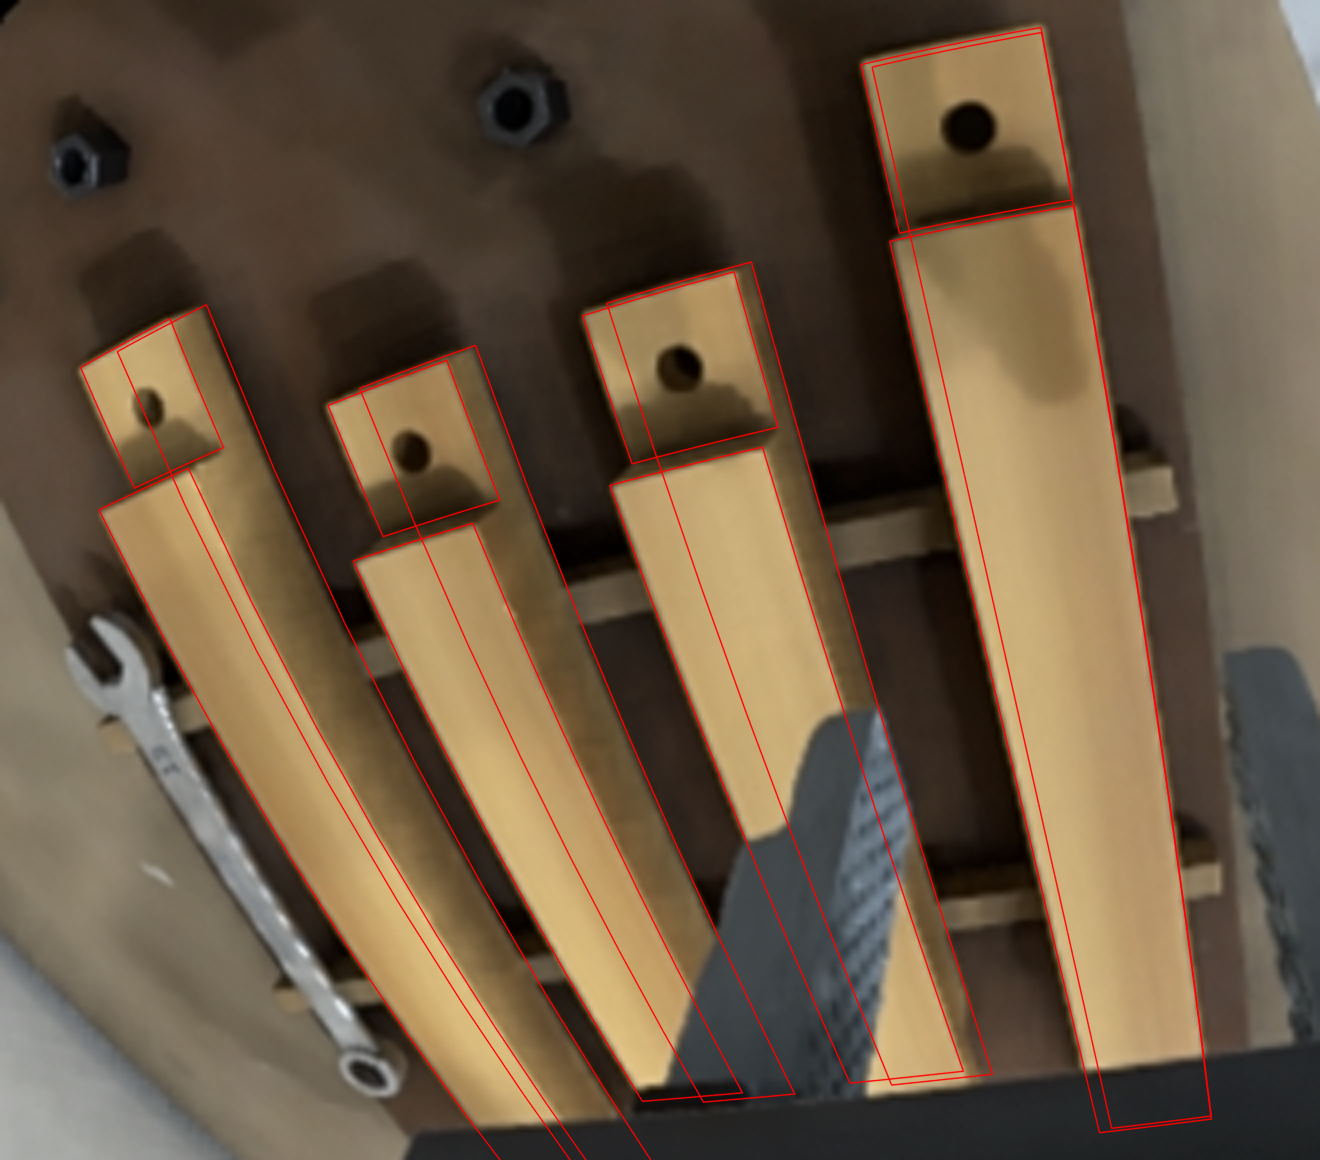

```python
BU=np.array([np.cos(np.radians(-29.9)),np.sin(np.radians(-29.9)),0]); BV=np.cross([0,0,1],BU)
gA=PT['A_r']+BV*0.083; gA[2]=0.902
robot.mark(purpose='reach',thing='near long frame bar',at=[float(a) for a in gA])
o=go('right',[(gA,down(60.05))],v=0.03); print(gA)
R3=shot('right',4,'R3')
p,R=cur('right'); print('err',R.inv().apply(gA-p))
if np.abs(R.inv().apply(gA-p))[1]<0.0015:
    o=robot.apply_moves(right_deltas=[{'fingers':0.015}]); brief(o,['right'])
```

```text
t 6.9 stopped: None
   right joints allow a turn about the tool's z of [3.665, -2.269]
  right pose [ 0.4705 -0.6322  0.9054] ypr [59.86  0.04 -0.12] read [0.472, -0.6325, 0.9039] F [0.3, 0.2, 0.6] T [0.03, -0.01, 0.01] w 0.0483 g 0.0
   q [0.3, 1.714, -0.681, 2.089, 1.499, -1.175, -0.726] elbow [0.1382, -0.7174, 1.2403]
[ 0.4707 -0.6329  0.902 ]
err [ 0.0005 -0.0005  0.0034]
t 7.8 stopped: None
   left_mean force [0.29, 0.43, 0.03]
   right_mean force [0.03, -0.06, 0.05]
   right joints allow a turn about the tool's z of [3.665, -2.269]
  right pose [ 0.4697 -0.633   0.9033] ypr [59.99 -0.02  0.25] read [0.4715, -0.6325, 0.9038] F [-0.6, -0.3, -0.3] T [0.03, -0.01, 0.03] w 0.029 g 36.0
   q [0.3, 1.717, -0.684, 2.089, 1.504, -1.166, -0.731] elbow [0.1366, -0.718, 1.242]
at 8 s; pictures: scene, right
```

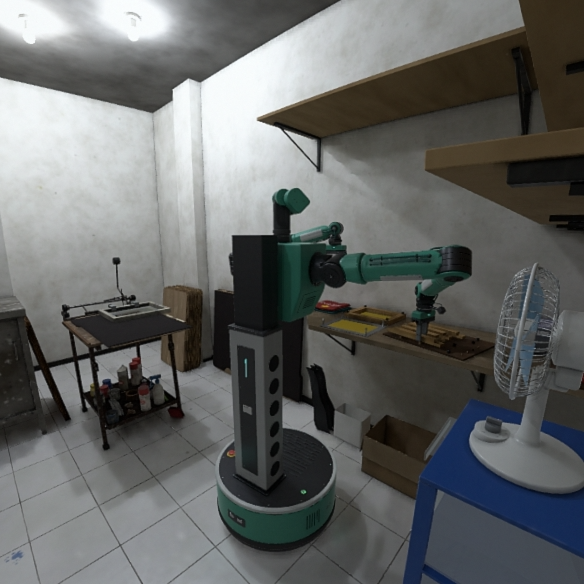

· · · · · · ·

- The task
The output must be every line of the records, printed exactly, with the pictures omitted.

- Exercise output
```python
BU=np.array([np.cos(np.radians(-29.9)),np.sin(np.radians(-29.9)),0]); BV=np.cross([0,0,1],BU)
gA=PT['A_r']+BV*0.083; gA[2]=0.902
robot.mark(purpose='reach',thing='near long frame bar',at=[float(a) for a in gA])
o=go('right',[(gA,down(60.05))],v=0.03); print(gA)
R3=shot('right',4,'R3')
p,R=cur('right'); print('err',R.inv().apply(gA-p))
if np.abs(R.inv().apply(gA-p))[1]<0.0015:
    o=robot.apply_moves(right_deltas=[{'fingers':0.015}]); brief(o,['right'])
```

```text
t 6.9 stopped: None
   right joints allow a turn about the tool's z of [3.665, -2.269]
  right pose [ 0.4705 -0.6322  0.9054] ypr [59.86  0.04 -0.12] read [0.472, -0.6325, 0.9039] F [0.3, 0.2, 0.6] T [0.03, -0.01, 0.01] w 0.0483 g 0.0
   q [0.3, 1.714, -0.681, 2.089, 1.499, -1.175, -0.726] elbow [0.1382, -0.7174, 1.2403]
[ 0.4707 -0.6329  0.902 ]
err [ 0.0005 -0.0005  0.0034]
t 7.8 stopped: None
   left_mean force [0.29, 0.43, 0.03]
   right_mean force [0.03, -0.06, 0.05]
   right joints allow a turn about the tool's z of [3.665, -2.269]
  right pose [ 0.4697 -0.633   0.9033] ypr [59.99 -0.02  0.25] read [0.4715, -0.6325, 0.9038] F [-0.6, -0.3, -0.3] T [0.03, -0.01, 0.03] w 0.029 g 36.0
   q [0.3, 1.717, -0.684, 2.089, 1.504, -1.166, -0.731] elbow [0.1366, -0.718, 1.242]
at 8 s; pictures: scene, right
```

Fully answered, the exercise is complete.